GitaChapter 14Verse 22

Gita 14.22

Gunatraya Vibhaga Yoga

श्रीभगवानुवाच | प्रकाशं च प्रवृत्तिं च मोहमेव च पाण्डव | न द्वेष्टि सम्प्रवृत्तानि न निवृत्तानि काङ्क्षति ||२२||

śrī-bhagavān uvāca | prakāśaṁ ca pravṛttiṁ ca moham eva ca pāṇḍava | na dveṣṭi sampravṛttāni na nivṛttāni kāṅkṣati ||22||

In essence: The transcendent one neither hates illumination, activity, or delusion when present, nor longs for them when absent.

A conversation between a seeker and guide to help you feel this verse deeply

Sadhak-Guru Dialogue

Sadhak: "This sounds like not caring about anything. If I don't prefer sattva, won't I just wallow in tamas?"

Guru: "Not caring and not preferring are different. The transcendent one responds appropriately but doesn't cling or push away. They might take action that shifts tamas toward sattva, but without the inner war of 'I hate this, I want that.'"

Sadhak: "But spiritual practice is about cultivating sattva. How can I not prefer it?"

Guru: "Earlier stages do cultivate sattva - that's appropriate and necessary. But there's a stage beyond cultivation where even that preference drops. You're not there yet if you're still preferring. When the preference naturally ceases, that's the sign you've transcended."

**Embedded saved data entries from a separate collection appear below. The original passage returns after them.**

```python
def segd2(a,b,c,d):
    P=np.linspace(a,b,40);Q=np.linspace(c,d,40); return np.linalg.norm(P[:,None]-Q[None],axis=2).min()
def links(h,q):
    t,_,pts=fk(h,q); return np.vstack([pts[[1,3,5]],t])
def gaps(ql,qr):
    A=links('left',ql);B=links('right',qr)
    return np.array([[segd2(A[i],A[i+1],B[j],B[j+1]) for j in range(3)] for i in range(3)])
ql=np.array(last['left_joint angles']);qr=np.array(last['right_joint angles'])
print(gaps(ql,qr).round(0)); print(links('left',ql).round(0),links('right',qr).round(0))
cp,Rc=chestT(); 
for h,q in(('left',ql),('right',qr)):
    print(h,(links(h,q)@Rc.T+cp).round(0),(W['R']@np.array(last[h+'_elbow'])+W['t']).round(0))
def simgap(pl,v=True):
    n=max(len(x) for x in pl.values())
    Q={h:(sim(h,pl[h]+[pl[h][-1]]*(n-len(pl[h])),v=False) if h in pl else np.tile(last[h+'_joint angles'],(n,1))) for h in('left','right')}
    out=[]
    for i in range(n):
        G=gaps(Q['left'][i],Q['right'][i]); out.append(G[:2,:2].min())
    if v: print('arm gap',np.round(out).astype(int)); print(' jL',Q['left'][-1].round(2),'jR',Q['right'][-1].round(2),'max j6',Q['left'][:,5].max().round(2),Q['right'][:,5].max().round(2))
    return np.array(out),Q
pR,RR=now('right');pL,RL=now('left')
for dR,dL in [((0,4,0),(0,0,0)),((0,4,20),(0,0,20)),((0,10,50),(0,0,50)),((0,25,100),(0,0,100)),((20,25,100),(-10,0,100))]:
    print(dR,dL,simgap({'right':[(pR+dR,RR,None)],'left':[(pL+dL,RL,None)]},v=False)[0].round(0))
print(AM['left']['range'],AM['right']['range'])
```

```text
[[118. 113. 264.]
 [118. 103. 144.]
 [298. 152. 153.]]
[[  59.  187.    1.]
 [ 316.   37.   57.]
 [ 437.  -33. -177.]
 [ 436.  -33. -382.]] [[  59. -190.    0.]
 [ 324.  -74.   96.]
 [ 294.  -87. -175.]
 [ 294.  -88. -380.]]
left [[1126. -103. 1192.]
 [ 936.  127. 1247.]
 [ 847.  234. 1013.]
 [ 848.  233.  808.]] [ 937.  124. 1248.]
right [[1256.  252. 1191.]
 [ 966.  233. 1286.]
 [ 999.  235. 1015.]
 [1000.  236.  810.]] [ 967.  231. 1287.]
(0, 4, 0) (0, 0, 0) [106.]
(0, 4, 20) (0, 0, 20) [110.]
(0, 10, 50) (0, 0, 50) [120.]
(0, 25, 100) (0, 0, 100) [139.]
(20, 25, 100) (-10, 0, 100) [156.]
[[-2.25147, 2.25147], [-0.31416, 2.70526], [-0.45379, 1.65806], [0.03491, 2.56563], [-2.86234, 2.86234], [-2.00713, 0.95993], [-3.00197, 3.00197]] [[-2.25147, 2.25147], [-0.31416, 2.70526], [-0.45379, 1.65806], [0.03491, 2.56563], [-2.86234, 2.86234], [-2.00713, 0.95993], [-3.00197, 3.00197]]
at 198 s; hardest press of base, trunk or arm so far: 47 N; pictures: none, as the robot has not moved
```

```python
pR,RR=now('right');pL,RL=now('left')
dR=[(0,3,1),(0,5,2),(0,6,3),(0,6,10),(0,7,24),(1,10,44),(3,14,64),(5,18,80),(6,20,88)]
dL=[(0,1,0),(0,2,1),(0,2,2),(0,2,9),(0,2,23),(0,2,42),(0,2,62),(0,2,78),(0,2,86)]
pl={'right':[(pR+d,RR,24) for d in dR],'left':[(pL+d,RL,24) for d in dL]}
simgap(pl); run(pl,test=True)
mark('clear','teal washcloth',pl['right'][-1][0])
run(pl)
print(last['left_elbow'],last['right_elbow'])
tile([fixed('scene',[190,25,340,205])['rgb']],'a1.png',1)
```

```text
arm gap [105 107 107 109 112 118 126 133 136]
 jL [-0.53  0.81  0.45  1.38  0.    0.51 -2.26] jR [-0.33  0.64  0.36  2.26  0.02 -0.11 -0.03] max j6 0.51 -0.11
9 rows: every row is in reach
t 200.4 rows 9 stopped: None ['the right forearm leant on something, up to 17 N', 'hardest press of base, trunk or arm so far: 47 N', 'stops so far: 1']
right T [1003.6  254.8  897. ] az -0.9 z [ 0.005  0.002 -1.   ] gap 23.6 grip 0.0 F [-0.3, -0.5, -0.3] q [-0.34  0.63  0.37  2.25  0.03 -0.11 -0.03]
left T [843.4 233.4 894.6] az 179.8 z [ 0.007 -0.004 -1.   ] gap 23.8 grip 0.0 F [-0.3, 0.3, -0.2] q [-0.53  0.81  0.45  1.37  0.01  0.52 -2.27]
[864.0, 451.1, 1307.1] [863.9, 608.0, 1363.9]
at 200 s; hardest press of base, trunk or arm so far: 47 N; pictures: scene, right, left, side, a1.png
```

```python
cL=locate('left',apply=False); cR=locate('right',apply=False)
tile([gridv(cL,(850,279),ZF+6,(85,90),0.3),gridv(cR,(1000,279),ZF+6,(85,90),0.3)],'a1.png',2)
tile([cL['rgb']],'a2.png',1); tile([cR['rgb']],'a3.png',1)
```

Sadhak: "What's wrong with preferring clarity over confusion?"

Guru: "Nothing wrong - but it's still being identified with gunas. The one who prefers clarity is the sattvic identity, still a guna-creature. True transcendence means you're no longer identified with any guna, even the best one. You're the awareness in which all gunas appear equally."

Sadhak: "This sounds almost impossibly advanced."

Guru: "It is advanced. But it's also natural when seen clearly. Right now, in awareness, can any guna really disturb you? Isn't awareness equally present in sattva, rajas, and tamas? The teaching points to what you already are, not what you must become."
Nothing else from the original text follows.